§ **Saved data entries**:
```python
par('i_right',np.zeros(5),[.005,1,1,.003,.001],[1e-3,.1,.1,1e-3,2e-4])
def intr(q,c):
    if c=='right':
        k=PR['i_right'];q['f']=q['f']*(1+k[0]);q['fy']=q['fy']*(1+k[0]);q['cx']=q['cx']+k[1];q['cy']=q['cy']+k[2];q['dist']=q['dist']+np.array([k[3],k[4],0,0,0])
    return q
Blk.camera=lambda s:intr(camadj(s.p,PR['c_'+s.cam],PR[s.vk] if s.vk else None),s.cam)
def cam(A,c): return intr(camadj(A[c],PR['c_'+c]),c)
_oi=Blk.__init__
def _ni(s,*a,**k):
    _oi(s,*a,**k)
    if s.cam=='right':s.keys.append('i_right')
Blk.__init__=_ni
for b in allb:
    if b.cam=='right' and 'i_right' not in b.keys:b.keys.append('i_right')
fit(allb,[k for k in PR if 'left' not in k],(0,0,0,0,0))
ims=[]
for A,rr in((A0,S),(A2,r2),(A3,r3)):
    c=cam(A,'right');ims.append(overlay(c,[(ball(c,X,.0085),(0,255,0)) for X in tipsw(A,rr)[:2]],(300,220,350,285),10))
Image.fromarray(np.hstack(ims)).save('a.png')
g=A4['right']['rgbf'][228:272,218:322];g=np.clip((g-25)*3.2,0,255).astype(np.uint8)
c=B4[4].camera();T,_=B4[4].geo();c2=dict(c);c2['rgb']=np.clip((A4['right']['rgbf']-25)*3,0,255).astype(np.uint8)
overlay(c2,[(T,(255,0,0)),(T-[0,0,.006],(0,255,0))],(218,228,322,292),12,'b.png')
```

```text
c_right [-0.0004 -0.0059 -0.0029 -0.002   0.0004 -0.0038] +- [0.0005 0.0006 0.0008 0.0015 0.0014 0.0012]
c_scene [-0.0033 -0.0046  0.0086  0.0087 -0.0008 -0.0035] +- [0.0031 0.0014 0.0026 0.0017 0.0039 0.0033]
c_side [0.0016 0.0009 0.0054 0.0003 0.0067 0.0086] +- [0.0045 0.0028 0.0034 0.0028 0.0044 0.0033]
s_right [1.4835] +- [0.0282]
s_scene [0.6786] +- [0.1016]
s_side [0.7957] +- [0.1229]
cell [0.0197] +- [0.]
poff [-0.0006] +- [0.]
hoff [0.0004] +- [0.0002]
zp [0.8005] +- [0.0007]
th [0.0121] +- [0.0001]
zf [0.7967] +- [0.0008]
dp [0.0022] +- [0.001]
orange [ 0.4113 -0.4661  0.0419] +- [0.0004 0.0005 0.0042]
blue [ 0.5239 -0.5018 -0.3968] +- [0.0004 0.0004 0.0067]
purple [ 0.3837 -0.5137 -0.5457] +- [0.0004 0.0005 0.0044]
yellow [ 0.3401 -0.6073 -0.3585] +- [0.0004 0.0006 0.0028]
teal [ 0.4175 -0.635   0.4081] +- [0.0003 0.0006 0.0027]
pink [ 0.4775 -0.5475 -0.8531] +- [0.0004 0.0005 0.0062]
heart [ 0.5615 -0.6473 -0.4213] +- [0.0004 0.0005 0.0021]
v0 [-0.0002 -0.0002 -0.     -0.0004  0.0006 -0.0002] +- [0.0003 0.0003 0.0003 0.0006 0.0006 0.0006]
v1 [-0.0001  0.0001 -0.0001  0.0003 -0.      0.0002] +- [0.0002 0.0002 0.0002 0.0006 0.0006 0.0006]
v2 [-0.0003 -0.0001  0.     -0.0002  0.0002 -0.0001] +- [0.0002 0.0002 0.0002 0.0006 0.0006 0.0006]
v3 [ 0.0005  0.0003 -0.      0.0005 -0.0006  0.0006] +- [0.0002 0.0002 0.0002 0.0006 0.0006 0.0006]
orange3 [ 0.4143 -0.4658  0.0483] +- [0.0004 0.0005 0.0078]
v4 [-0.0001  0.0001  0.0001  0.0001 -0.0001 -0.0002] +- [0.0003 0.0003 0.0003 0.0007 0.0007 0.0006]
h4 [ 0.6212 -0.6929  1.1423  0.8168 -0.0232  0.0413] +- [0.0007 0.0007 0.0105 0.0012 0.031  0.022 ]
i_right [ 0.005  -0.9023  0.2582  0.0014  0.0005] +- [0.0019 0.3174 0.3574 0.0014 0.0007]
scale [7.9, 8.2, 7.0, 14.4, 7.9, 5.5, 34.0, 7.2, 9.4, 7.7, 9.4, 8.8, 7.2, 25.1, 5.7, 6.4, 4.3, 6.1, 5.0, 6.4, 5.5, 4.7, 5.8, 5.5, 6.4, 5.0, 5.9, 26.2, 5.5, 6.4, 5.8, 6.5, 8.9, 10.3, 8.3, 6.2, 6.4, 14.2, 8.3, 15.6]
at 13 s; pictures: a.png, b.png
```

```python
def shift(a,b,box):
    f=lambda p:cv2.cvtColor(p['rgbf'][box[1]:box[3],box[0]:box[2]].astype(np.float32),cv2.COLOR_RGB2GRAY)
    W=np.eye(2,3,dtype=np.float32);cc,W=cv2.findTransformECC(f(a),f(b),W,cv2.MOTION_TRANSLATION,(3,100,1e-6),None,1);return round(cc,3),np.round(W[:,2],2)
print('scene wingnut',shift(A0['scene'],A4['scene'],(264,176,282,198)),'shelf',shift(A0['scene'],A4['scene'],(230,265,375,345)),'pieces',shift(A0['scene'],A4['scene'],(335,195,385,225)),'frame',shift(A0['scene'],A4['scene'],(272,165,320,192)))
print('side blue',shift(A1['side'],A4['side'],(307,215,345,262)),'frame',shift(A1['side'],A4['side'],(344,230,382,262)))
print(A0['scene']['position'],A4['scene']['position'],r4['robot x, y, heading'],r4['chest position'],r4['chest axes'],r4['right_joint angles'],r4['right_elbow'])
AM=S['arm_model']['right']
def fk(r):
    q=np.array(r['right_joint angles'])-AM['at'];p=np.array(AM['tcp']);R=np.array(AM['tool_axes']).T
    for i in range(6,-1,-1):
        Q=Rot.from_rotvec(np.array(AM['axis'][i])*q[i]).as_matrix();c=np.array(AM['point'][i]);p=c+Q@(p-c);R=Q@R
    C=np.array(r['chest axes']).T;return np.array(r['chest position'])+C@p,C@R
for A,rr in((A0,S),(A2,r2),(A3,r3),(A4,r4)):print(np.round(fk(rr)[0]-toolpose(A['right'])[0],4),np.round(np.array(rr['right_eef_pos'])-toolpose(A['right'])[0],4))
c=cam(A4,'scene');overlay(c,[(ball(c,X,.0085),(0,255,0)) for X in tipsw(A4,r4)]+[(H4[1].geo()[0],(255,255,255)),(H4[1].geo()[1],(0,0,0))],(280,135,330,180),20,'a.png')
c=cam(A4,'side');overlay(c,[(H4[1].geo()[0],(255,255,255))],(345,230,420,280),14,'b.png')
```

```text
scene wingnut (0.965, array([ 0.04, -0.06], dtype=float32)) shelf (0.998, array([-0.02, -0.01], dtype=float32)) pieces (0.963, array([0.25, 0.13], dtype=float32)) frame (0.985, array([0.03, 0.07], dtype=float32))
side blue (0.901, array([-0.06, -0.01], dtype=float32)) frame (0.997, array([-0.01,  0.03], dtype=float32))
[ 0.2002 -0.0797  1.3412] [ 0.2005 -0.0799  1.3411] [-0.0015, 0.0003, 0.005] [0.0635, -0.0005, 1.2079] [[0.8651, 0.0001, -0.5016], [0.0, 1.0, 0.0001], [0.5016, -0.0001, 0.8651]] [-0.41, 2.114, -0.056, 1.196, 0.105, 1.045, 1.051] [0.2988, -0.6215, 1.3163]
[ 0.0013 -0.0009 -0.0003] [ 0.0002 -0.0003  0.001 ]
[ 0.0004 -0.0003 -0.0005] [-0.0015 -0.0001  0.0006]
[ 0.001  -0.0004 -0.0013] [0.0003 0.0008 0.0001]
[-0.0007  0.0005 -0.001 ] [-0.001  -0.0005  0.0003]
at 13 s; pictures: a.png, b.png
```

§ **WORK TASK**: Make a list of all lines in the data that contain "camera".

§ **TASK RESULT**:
Blk.camera=lambda s:intr(camadj(s.p,PR['c_'+s.cam],PR[s.vk] if s.vk else None),s.cam)
c=B4[4].camera();T,_=B4[4].geo();c2=dict(c);c2['rgb']=np.clip((A4['right']['rgbf']-25)*3,0,255).astype(np.uint8)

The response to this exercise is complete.